“John McArdle of the Black Triangle Campaign told conference that there would be no economic necessity for the Government to introduce devastating cuts to the welfare state if it collected taxes owed by rich individuals and large companies, an amount which he said was worth £120 billion.”

Delegates at the TUC’s 2011 disability conference vow to fight the “vicious” and “savage” Government cuts hurting disabled people.

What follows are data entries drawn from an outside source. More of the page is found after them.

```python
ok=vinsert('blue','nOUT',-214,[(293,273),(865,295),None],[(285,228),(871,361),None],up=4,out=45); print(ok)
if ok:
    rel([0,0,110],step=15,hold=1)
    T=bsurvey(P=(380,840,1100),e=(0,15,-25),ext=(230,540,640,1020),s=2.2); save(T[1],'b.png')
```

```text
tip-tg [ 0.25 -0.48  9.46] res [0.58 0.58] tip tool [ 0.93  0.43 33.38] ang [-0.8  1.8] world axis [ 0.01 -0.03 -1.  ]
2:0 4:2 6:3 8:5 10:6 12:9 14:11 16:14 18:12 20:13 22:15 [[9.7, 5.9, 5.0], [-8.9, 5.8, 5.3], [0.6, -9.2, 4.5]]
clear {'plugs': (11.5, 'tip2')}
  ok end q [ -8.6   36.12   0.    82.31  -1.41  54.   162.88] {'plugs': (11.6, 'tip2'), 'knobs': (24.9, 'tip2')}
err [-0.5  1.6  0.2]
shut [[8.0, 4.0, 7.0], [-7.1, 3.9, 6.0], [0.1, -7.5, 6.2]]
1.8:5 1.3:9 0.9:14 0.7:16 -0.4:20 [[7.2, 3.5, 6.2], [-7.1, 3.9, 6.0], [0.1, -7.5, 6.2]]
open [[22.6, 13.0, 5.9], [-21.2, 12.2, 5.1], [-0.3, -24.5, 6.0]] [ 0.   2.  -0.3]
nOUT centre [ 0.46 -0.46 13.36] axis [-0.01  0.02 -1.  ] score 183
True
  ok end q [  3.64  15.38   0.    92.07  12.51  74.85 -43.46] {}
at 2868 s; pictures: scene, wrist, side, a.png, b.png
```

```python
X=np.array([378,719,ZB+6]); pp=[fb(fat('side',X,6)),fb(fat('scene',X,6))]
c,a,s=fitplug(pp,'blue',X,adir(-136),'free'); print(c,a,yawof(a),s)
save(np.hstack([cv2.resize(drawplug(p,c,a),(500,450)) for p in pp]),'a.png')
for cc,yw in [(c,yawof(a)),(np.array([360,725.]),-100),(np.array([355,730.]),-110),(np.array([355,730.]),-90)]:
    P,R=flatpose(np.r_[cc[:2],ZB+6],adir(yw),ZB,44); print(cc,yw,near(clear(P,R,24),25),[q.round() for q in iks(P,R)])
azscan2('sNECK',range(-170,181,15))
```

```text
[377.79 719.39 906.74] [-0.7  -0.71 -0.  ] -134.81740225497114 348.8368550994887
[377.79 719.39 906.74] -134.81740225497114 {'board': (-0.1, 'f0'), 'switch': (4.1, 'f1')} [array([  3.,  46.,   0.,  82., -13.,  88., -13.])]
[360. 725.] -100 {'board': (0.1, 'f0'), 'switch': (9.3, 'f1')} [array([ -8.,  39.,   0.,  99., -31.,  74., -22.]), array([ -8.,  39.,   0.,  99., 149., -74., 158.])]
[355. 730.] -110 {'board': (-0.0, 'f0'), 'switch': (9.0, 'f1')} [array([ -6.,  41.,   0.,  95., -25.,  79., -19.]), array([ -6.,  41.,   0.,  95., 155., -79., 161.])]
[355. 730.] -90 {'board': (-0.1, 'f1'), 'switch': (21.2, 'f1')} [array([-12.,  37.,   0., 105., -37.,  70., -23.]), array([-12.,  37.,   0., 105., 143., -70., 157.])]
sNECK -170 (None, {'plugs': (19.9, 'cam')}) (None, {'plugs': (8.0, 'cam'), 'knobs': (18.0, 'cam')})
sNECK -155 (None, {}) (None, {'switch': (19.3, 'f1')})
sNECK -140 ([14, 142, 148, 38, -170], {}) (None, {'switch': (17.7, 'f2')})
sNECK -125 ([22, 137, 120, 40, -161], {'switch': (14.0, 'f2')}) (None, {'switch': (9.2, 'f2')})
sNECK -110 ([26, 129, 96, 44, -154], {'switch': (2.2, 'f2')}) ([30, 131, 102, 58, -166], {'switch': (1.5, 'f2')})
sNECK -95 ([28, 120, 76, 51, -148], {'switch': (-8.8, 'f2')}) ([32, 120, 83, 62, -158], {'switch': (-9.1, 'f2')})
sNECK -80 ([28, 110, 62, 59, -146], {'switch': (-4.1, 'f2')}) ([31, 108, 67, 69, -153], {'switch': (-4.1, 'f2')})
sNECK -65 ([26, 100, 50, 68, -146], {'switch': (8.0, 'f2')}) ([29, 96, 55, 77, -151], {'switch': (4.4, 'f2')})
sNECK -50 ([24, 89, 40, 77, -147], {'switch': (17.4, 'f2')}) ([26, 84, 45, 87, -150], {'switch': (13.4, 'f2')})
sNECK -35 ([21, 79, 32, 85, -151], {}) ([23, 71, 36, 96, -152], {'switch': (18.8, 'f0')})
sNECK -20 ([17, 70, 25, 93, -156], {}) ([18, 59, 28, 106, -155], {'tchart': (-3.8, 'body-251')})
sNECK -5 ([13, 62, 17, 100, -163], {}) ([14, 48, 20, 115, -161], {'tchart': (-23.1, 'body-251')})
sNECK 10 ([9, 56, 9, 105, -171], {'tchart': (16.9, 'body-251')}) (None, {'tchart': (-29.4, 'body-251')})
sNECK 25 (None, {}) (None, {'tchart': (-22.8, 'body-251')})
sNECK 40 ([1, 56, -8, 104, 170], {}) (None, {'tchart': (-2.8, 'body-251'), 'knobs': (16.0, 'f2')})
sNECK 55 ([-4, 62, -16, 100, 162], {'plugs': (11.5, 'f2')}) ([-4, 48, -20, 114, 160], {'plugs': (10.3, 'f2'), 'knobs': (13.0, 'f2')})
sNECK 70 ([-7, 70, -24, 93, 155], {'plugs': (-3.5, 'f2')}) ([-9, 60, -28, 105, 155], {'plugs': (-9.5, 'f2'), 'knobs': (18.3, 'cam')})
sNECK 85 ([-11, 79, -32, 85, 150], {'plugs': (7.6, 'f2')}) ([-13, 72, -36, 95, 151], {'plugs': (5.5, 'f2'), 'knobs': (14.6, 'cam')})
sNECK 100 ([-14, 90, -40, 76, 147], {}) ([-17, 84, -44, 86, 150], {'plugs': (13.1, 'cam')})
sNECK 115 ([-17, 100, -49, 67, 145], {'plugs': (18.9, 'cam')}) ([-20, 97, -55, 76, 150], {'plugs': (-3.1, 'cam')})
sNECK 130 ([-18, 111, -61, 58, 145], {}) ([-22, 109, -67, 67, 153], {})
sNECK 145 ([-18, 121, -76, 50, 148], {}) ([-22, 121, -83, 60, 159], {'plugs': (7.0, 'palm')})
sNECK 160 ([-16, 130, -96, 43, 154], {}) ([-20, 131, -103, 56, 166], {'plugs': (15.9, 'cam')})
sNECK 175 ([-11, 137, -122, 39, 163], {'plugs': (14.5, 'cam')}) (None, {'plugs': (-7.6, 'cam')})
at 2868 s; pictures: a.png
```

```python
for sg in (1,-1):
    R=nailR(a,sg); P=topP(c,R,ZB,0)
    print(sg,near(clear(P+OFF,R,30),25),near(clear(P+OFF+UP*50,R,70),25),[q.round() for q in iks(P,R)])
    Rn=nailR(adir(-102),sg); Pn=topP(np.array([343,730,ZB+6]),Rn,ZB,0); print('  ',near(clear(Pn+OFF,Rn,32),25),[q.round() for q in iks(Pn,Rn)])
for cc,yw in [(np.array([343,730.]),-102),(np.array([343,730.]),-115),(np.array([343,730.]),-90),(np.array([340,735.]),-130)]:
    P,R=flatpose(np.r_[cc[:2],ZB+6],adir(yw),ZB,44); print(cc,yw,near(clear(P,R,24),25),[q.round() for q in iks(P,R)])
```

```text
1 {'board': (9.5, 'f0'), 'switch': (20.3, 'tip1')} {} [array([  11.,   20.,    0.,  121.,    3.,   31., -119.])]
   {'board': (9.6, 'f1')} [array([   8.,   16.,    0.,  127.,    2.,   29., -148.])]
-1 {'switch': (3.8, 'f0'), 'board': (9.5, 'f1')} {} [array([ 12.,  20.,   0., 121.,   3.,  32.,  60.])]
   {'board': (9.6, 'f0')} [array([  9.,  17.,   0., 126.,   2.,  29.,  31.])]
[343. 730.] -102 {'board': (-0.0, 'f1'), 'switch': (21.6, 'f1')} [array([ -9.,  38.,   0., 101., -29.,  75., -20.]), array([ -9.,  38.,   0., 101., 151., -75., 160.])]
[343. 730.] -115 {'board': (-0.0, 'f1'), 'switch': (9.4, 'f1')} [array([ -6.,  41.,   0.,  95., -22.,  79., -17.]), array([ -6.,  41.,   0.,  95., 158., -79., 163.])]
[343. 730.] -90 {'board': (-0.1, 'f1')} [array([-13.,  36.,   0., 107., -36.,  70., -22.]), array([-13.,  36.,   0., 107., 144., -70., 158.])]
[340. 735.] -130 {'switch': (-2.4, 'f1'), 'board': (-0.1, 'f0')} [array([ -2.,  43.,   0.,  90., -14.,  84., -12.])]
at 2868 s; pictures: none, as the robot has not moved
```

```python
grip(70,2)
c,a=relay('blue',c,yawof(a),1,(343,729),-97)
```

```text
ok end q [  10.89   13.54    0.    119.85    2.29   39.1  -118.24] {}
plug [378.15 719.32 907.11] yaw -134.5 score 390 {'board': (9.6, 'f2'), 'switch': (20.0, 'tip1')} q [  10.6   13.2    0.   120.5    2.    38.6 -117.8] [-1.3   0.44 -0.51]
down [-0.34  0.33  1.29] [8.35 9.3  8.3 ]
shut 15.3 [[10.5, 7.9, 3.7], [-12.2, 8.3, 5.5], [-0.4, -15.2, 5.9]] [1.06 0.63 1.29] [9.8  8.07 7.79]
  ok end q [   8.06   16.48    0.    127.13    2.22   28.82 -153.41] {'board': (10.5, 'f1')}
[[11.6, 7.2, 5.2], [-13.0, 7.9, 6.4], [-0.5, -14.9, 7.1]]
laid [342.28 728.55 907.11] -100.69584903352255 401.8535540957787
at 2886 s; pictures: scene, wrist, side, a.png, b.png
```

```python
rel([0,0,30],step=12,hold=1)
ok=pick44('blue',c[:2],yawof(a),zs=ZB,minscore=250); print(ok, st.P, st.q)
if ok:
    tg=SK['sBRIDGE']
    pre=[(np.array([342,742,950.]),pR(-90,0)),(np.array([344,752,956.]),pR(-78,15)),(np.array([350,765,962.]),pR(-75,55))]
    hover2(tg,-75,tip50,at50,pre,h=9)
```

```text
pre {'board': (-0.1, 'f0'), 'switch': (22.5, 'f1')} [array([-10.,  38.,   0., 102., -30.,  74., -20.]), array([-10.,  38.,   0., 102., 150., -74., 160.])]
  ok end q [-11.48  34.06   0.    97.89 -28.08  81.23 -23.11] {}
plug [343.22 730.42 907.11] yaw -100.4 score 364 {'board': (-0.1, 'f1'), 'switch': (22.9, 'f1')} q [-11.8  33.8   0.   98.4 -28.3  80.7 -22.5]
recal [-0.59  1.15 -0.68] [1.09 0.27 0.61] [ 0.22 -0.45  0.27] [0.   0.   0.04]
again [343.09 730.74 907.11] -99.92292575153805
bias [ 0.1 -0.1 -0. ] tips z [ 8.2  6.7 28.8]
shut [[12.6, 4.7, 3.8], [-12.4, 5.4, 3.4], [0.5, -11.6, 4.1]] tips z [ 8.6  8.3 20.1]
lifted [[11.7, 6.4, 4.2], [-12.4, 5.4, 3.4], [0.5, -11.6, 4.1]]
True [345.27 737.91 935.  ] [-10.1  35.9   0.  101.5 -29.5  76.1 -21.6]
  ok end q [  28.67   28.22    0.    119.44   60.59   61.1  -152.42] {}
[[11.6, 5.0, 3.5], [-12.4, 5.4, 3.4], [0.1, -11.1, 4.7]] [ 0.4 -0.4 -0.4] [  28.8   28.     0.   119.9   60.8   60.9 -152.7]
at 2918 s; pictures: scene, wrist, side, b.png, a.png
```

Sunil Peck reports

Kay

The TUC’s assistant general secretary and Equality and Human Rights commission­er Kay Carberry

As might be expec­ted, trade unionists and other activists at the TUC’s annual disability conference in London queued up to lay into the “inhumane” medical assessments being carried out by the company Atos Healthcare.

They also lambasted the coalition Government for abolishing Disability Living Allowance (DLA) and cutting the Access to Work budget .

And delegates pledged solidarity with grassroots organisations like the Scottish welfare and benefit rights group Black Triangle and vowed to build on the alliances forged during the TUC’s march against the cuts and The Hardest Hit demo.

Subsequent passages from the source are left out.